Melô da história ou história das Melôs

 

 

Nada melhor, penso eu, que começar e terminar um texto com bom humor. Tem aquela piadinha mais ou menos assim:

Um cara entra no açougue e pede:

– Bom dia! Vocês têm “salsí”?

– Temos.

– E “lingüí”?

– Também temos. Mas… Me diz uma coisa. Por que você fala desse jeito?

– Ah, é que eu tenho uma “preguí”…

Conheci essa piada (que ainda acho engraçadinha mesmo após ter me tornado vegetariano nos anos 1990) por volta de 1972 e não sei se ela é anterior à gravação de “País Tropical” de Jorge Ben Jor por Wilson Simonal, que teve a ideia de repetir no final a primeira estrofe sem as últimas silabas das palavras: “’mó’ num ‘pá’ ‘tropi’ ‘abençoá’ por ‘Dê’ e ‘boní’ por ‘naturê’…” Talvez seja mesmo anterior, pois apócopes, assim como síncopes e outros tais diminutivos, sempre foram parte da cultura e índole brasileiras – “vou passear de moto” (tanto “motoneta” quanto “motocicleta”), “minha filha passou na facu”, “menino do Pelô”, “pode parar no farol, por favor, motô?”, sem falar em disfarces para escapar da censura como “pô”, “paca” e “duca”. E concordo em que dizer “épi” é mais rápido e prático que “aplicativo”. Na música popular, cada vez menos gente toca violão, guitarra, contrabaixo e bateria ou usa amplificador, preferindo “viola”, “guita”, “baixo”, “batera” (até “bateca” cheguei a ouvir) e “ampli”.

 

O fato é que a interpretação de Simonal para “País Tropical”, lançada em 1969, fez tanto sucesso – talvez seja até o maior hit de uma carreira cheia deles – que a palavra “Patropi” tornou-se sinônimo de Brasil tanto quanto “Albion” simboliza a Inglaterra e não faltaram matérias sobre as festas de Momo intituladas “Em feverê tem carná”. E quem reclamava dos barquinhos, beijinhos, continhas e outros diminutivozinhos popularizados pela bossa nova e da gramática toda particular do iê-iê-iê ganhou novo motivo para reclamar, mas quem reclamou o fez à toa, pois a música brasileira comercial estava entrando na Era da Apócope.
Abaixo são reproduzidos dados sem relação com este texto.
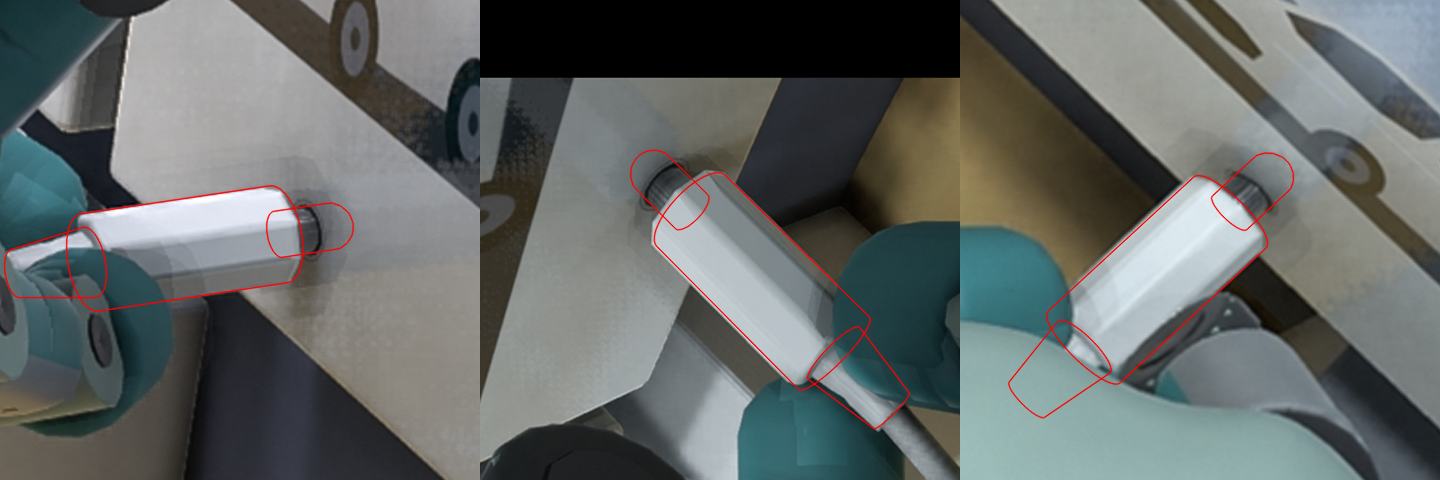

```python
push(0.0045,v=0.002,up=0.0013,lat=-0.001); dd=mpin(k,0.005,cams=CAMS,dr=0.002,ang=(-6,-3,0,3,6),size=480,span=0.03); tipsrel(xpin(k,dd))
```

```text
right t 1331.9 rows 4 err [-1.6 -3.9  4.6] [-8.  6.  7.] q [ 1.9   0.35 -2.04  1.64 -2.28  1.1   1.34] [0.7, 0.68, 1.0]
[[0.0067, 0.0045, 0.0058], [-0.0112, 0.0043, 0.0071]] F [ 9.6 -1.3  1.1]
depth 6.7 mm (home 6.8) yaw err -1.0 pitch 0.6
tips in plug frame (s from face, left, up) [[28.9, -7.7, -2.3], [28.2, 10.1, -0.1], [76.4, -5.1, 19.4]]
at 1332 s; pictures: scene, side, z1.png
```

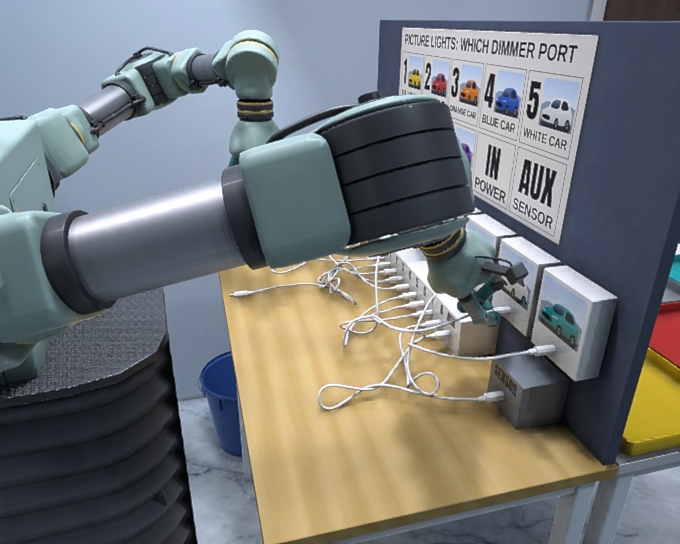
Nessa mesma época, mais exatamente em 1970, saiu um disco que incluía uma palavra importante para nós no momento – “Vai”, samba carnavalesco do saudoso Osvaldo Nunes:

 

Vai
Pode ir
Se pensa que eu vou chorar
Eu vou é sorrir
Tua partida
Só me deu satisfação
Me deu sossego
Libertou meu coração
De alegria
Eu vou cantar
Esta “melô”:
Lá, laiá, laiá…

 

Sim, esta é a primeira gravação de que tenho notícia a incluir esta apócope da palavra “melodia”. E em poucos anos ela se tornaria onipresente nas rádios, lojas de discos e discotecas. Com um bom motivo, para além da “preguí”: a assimilação de elementos culturais estrangeiros. Esta sempre começa por sua nacionalização. Por exemplo, no Brasil é preciso ser pessoa muito esnobe para dizer que gosta de “Superman”, “Star Trek” e “Ugly Betty” e não de “Super-Homem”, “Jornada Nas Estrelas” ou “Betty, A Feia”. Na música, não se ouvia “Bill Rêilei énd Ris Cômets” e sim “Bill Rálei e seus Cometas”, e a banda de Mick Jagger não era os “Stâns” e sim os “Istônes” (do mesmo modo que a Espanha adora a banda inglesa “los Bítles” e a França gosta do cantor estadunidense “Bobí Darrãn”). E muitas vezes os discos traziam os títulos das canções traduzidos para facilitar a vida do público consumidor que não entendia outros idiomas – ou simplesmente ganhavam apelidos bem brasileiros; quem faz ou fez comércio ou colecionismo de discos conhece “o Rolling Stones do bolo”, “o Slade da orelha”, “o disco dos Beatles atravessando a rua”, “o Pink Floyd do prisma”, “o AC/DC do canhão” ou “o Rush do parafuso”. Com canções estrangeiras e seus títulos estrangeiros ininteligíveis e impronunciáveis não haveria de ser diferente. Até onde sei, foi em 1973 que saíram os primeiros discos com títulos abrasileirados para “melôs” de alguma coisa.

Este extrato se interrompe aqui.